Au début de l'année, le Forum économique mondial a publié une analyse qui identifiait cinq paradoxes dans l'adoption de l'IA, parmi lesquels il soulignait précisément celui-ci : les dépenses consacrées aux infrastructures d'IA atteignent des niveaux sans précédent dans l'histoire de la technologie, mais l'enthousiasme des investisseurs et des entreprises ne semble pas avoir été coordonné avec des preuves solides que ces investissements généreront les rendements escomptés.
La réponse des grandes entreprises technologiques à cette pression a été précisément ce que Google a présenté lors de l'I/O : développer des modèles moins chers et plus efficaces qui réduisent le coût de l'informatique et facilitent la justification des dépenses. Les modèles Gemini Flash, GPT-5.5 Instant, Haiku d'Anthropic : ils pointent tous dans la même direction. Si le problème est que l'IA coûte cher, la solution est de la rendre moins chère.
Austérité ou réelle transformation ?
Il y a un débat plus profond derrière la discussion sur les coûts. La promesse initiale de l’IA générative n’était pas seulement d’automatiser les tâches existantes à moindre coût.
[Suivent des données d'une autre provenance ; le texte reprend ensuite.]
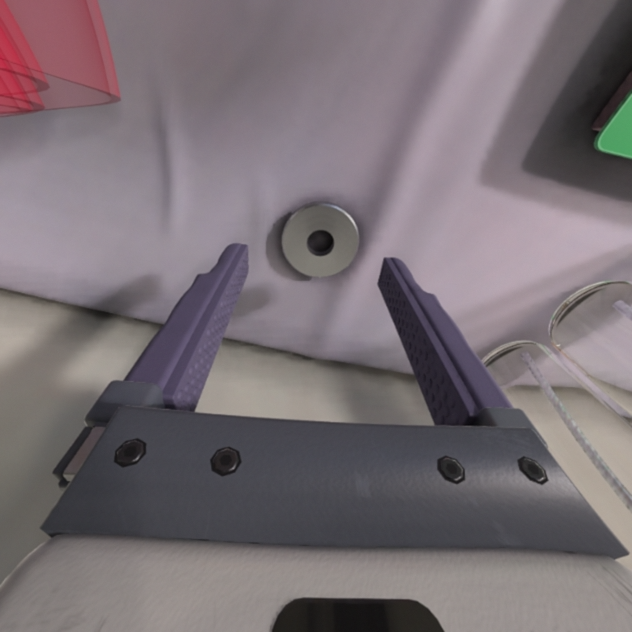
Il s'agissait de transformer fondamentalement la façon dont les personnes et les organisations travaillent, de créer de nouvelles catégories de produits et de services qui étaient auparavant impossibles et, à terme, d'accélérer de façon exponentielle le rythme du progrès scientifique et technologique.
Si 2026 est l'année où l'industrie s'éloigne de la question : "comment pouvons-nous adopter cela plus tôt ?" À la question « Comment justifier auprès du directeur financier ce que nous avons déjà dépensé ? », il existe un risque réel que l’accent soit trop mis sur l’optimisation des coûts et trop peu sur l’innovation transformationnelle. Les entreprises qui réduisent leurs investissements dans l'IA pour améliorer leurs statistiques trimestrielles pourraient perdre un avantage concurrentiel à long terme par rapport à celles qui maintiennent leurs investissements, même si le retour sur investissement met plus de temps à se matérialiser.
Perspective supplémentaire : La comparaison avec Internet est inévitable. Également entre 1999 et 2001, la plupart des projets Internet d’entreprise ont échoué ou n’ont montré aucun rendement à court terme. Ceux qui ont survécu et sont restés investis ont été mieux placés pour bénéficier de la croissance qui a suivi. La question est de savoir si le cycle de l'IA suivra le même modèle ou s'il existe des différences structurelles qui le rendront différent.
En tout cas, 2026 est l’année où la lune de miel de l’IA générative a définitivement pris fin. La suite des événements, qu'il s'agisse d'une gueule de bois douloureuse ou d'une maturité productive, dépend en grande partie du nombre d'entreprises capables de passer de projets pilotes à des déploiements réels avec un impact mesurable. Le signe le plus encourageant est que ce processus est déjà en cours. Le signe d'avertissement est que nous ne savons toujours pas comment le mesurer.